Bancarotta Casinò, l’“all in” della Procura sull’incidente probatorio
L’ipotesi di bancarotta fraudolenta del Casinò, su cui la Procura di Aosta indaga da oltre un anno, affonda le sue radici nel falso in bilancio che, secondo gli inquirenti, sarebbe stato commesso per più anni da amministratori unici e collegio sindacale, anche attraverso l’iscrizione di imposte anticipate tra le voci del documento contabile. L’alterazione delle scritture era già stata al centro dei due processi (entrambi giunti a sentenza di primo grado, con esiti opposti) sui 140 milioni di finanziamenti riconosciuti dalla Regione al Casinò, ma l’accusa non era andata oltre tale aspetto.
L’omologazione del concordato preventivo richiesto dall’azienda di Saint-Vincent, arrivata ieri dal Tribunale, ha però introdotto un elemento nuovo agli occhi della Procura, certificando l’insolvenza dell’azienda (i crediti non saranno pagati interamente, ma solo in misura percentuale sul totale, come stabilito dal piano). La legge fallimentare prevede che, in caso di fallimento o di ammissione a procedure alternative, qualora gli episodi di falso avessero contribuito ad incrementare il dissesto della società ci si troverebbe dinnanzi ad una bancarotta impropria, o societaria.
Il senso della perizia economico-contabile chiesta dai pm Eugenia Menichetti e Luca Ceccanti al Gip del Tribunale nasce da questa lettura e punta a mettere sotto la lente d’ingrandimento di un perito i bilanci dal 2011 al 2017 della Casa da gioco, per chiarire se le condotte (e, nel caso, quali) di chi ne rivestiva la responsabilità (il reato di bancarotta è proprio di amministratori e sindaci di una società) la abbiano portata alle condizioni attuali.
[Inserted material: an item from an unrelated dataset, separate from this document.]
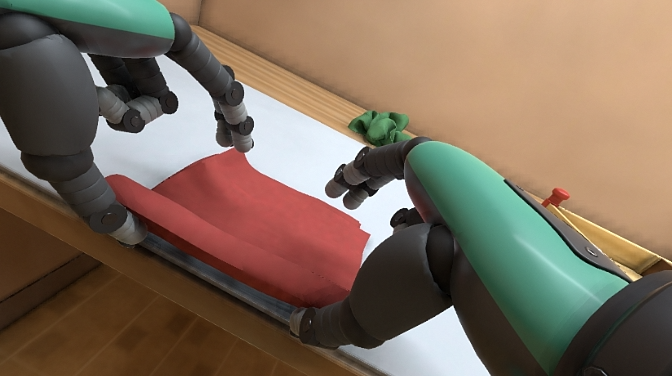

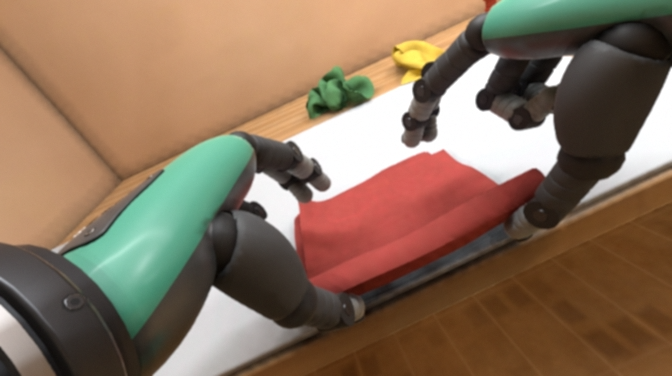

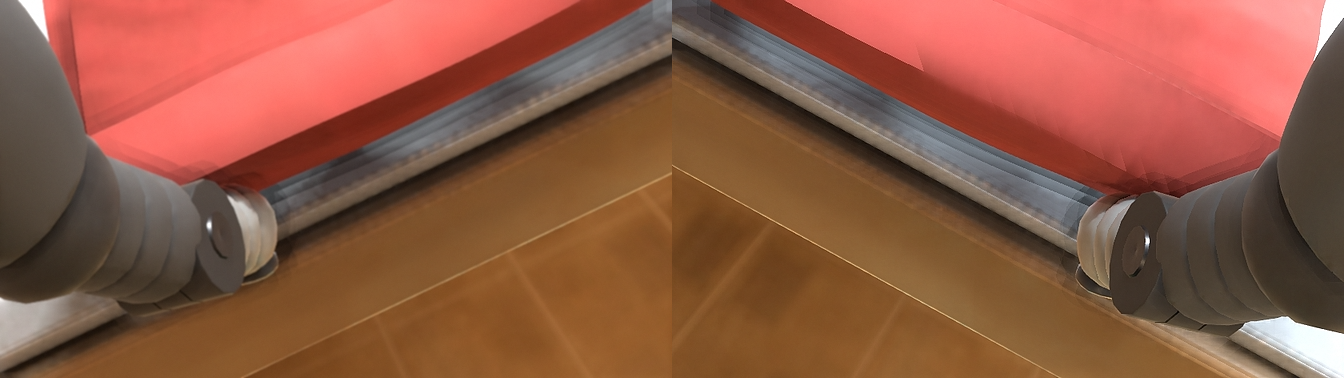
Soprattutto, per acclarare se gli eventuali falsi in bilancio, inducendo in errore sulla reale situazione dell’azienda soggetti quali fornitori e banche, si siano riverberati sullo sbilanciamento tra costi e ricavi della “Casinò de la Vallée”.
Si tratta di un accertamento dal valore cruciale per la Procura, sia perché costituisce il massimo (e definitivo) livello di approfondimento immaginato sino ad oggi a livello inquirente sugli ultimi dieci anni di gestione della Casa da gioco, sia perché la scelta dell’incidente probatorio consentirebbe ai sostituti del Procuratore capo Paolo Fortuna di disporre, ancora nella fase delle indagini preliminari, di una prova – valida ed utilizzabile nel processo che potrebbe scaturire dall’inchiesta – dei reati eventualmente commessi nella conduzione aziendale.
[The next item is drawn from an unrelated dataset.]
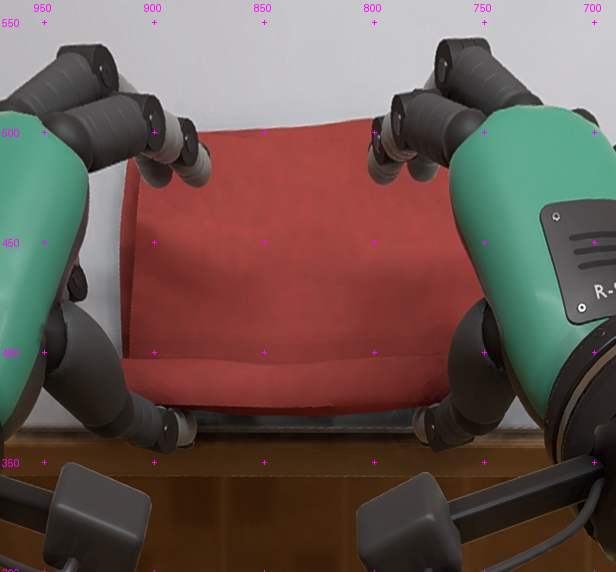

Dal punto di vista dell’accusa, la parte lesa dal reato ipotizzato è costituita dai creditori, rappresentati, in ragione della procedura cui il Casinò è stato ammesso, dal Commissario giudiziale. Quanto al credito di 48 milioni di euro vantato da Finaosta, che verrà “trasformato” in patrimonio della “Casinò de la Vallée” attraverso lo strumento finanziario partecipativo previsto da una legge regionale dello scorso luglio, non appare agli inquirenti provvisto di rilievo penale, né è destinato ad assumerne una volta conclusa la conversione (per cui il Tribunale ha stabilito un termine di 60 giorni).
Sul piano procedurale, gli avvocati dei sei indagati hanno ricevuto ieri la richiesta di incidente probatorio. Possono, entro questa settimana, eccepire sulla fondatezza, o meno, dell’istanza. Dopodiché, valutati gli argomenti delle parti, il giudice deciderà. In caso di accoglimento, indirà un’udienza per la nomina del perito (nella quale i difensori potranno indicare propri consulenti di parte), la formalizzazione del quesito esatto cui lo stesso dovrà rispondere e l’indicazione della durata delle operazioni (facilmente, oltre sessanta giorni).
L’esito dell’accertamento, ma ancor prima il suo accoglimento da parte del Gip, appare quindi dirimente per lo sviluppo futuro dell’inchiesta e la scelta della Procura – volendo restare ad un’immagine consona tra le mura del Casinò, dove il poker americano è crescente – si connota come un vero e proprio “all in” inquirente, in cui pm e Guardia di finanza fanno la puntata massima sulla base delle carte di cui dispongono (gli elementi raccolti in più di dodici mesi, vista anche la proroga chiesta lo scorso luglio). Dall’altra parte del tavolo, ora, è seduto il giudice, cui spetta la prossima parola.